Chione tilted her head and smiled upon her grandfather’s closest friend. ‘And yet, although I’ve said as much to Mrs Ferguson, I’m afraid that, since you have no intention of marrying me, she has no further use for you.’

The viscount still stared. ‘I confess, such a solution has never occurred to me! I know I’ve told you more than once that a marriage might solve your problems, but to be wedded to an old dog like me?’ He shuddered. ‘What if, against all odds, you are right and Mervyn does come back after being missing all these months? He’d skin me alive!’

Chione smiled. ‘Mervyn himself married a younger woman, but he did so out of love. He’d skin us both if we married for any other reason.’

‘You are doubtless right.’ He sat back. ‘Not every man in his dotage has the energy that your grandfather possessed, my dear. There is not another man in a hundred that would contemplate a second family at such an age.’ He smiled wryly. ‘So sorry to disrupt Mrs Ferguson’s plans. I suppose now it will be stale bread on the tea tray instead of fresh bannocks and honey.’

‘Perhaps not.’ Chione chuckled now. ‘But I would not put it past her.’

‘Actually, I did have a bit of news for you, but before we settle to it, I must ask—where are the children?’

‘Olivia is napping.’ She smiled and answered the question she knew he was truly asking. ‘Will has gone fishing and taken the dog with him. You are safe enough.’

The viscount visibly relaxed. ‘Thank heavens. The pair of them is all it takes to make me feel my own age. Leave it to Mervyn to spawn such a duo and then leave them to someone else to raise!’ He smiled to take the sting from his words. ‘When you throw that hell-hound into the mix, it is more than my nerves can handle.’

Mrs Ferguson re-entered the library with a clatter. She placed the tea tray down with a bit more force than necessary. ‘Will ye be needing anything else, miss?’

‘No, thank you, Mrs Ferguson.’

‘Fine, then. I’ll be close enough to hear,’ she said with emphasis, ‘should ye require anything at all.’ She left, pointedly leaving the door wide open.

Lord Renhurst was morose. ‘I knew it. Tea with bread and butter.’

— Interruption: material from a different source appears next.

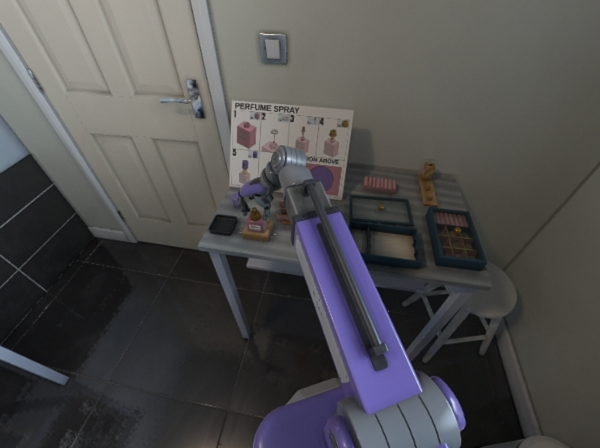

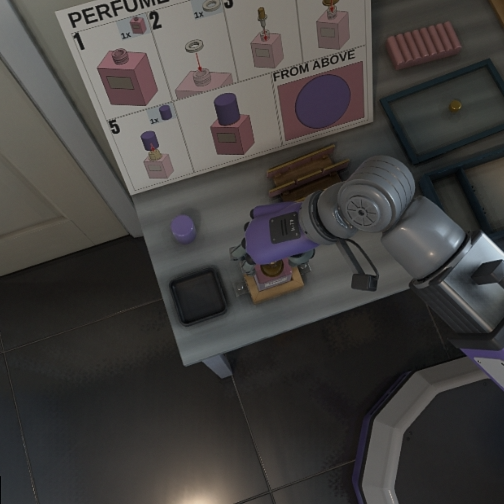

Chione poured him a dish of tea. ‘I do apologise, my lord. It may not be you at all. Honey is more difficult than butter for us to obtain these days.’

He set his dish down abruptly. ‘Tell me things are not so bad as that, Chione.’

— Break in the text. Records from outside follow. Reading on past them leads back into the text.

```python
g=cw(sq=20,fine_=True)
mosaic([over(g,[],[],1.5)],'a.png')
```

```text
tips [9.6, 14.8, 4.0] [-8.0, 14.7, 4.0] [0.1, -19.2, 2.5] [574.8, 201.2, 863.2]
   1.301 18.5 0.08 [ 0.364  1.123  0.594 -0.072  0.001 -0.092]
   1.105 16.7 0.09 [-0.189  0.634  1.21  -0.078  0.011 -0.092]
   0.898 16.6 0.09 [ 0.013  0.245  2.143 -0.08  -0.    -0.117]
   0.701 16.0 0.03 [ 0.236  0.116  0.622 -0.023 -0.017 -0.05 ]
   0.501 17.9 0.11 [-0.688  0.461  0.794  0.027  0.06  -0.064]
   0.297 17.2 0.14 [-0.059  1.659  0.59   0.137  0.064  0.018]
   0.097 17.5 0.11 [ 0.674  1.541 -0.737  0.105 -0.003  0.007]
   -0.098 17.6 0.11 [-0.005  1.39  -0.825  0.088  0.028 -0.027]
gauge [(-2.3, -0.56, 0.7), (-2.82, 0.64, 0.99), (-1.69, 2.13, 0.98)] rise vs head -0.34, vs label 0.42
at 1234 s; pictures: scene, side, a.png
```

She gazed calmly back at him. ‘Things are not so bad as that.’

‘I damned well expect you to tell me if they are not.’

Chione merely passed him the tray of buttered bread.

He glared at her. ‘Damn the Latimer men and their recklessness!’ He raised a hand as she started to object. ‘No, I’ve been friends with Mervyn for more than twenty years, I’ve earned the right to throw a curse or two his way.’ He shook his head. ‘Disappeared to parts unknown. No good explanation to a living soul, just muttering about something vital that needed to be done! Now he’s been missing for what—near a year and half again? Then Richard is killed five months ago in some godforsaken desert and here you are left alone. With two children and this mausoleum of a house to look after, and no funds with which to do so.’ He lowered his voice a little. ‘No one respects your strength and fortitude more than I, my dear, but if it has become too much for you to handle alone, I want you to come to me.’

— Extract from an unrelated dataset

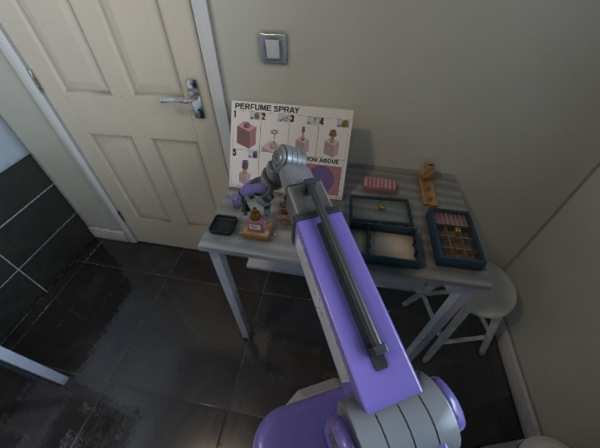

Chione sighed. The longer Mervyn stayed missing, the worse her situation grew, but still, this was a conversation she never wished to have. It was true, her life was a mess, and her family’s circumstances were hopelessly entangled. It was universally known, and tacitly ignored, at least in their insular little village and along the rugged coast of Devonshire. Chione coped as best she could, but she did not discuss it. She was a Latimer.

She winced a little at the untruth of that statement. All the world knew her as a Latimer, in any case, and in her heart she was truly a part of this family. She would prevail, as Latimers always had, no matter how difficult the situation they found themselves in.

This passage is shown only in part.